Rather than fear this unknown, Zahari’s advice to would-be entrepreneurs is to embrace it, just as he and his partners in Bronuts have done.

“I would say just try things,” he says. “Just be okay to start small and explore any ideas you have. Think them through. Try them out.”

He calls Meghan their “secret weapon” and admits that in spite of his background in marketing, she’s grabbed the reins to drive their brand using social media channels such as Facebook and Instagram. Scanning the interior of their 1,000-square-foot café, all of it built by the brothers, Meghan and the boys’ dad, he points to the tiled back splash behind their counter as another example of their go-for-it ethos.

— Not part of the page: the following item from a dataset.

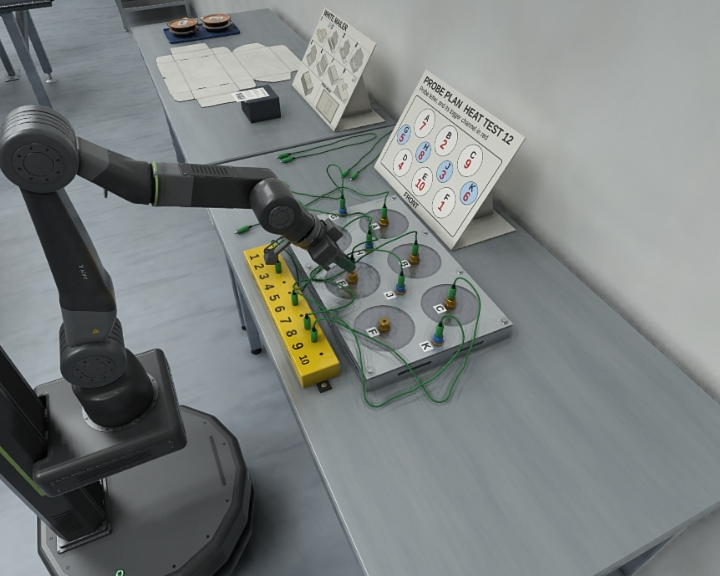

“When you own your own business, you’re doing it as it comes,” he says. “[Dylan] built that whole tile wall. He’d never tiled before in his life.”

Dylan had also never made doughnuts before either— a hurdle for someone getting into the doughnut business. Zahari says it took a lot of research, and some disastrous experiments in their mom’s kitchen, before Dylan turned the five staples of “dough” (flour, eggs, butter, milk and sugar) into the special “Bro” formula.

“Doughnuts are funny,” says Zahari. “They all have the same ingredients for the most part. It’s all in how you make them. It’s all about timing. It’s all about the process. The secret sauce is your process.”

In three months, Bronuts has gone from buzz to busy. The shop today has a staff of 12 and Zahari says they are constantly looking at ways to improve the experience. They recently introduced the lemon and poppy seed doughnut — Zahari’s favourite, dubbed Summer — alongside their fixed, four-flavour rotation of Madison (peanut butter; named after the boys sister); Nicholas (Nutella; named after their brother, who works for them too); Samuel (vanilla; named after Meghan’s brother); and Betty (cinnamon-sugar; named after Meghan’s late grandmother). Additional entries are in the works for later in the year.

Zahari says the focus for now is on becoming an integral part of the Exchange District community. But ideas for what they can do beyond their neighbourhood are also on the brain.

“If you sustain, you’re going backwards,” says Zahari. “We always have to be innovating, trying new things. Nothing’s really off the table for us.”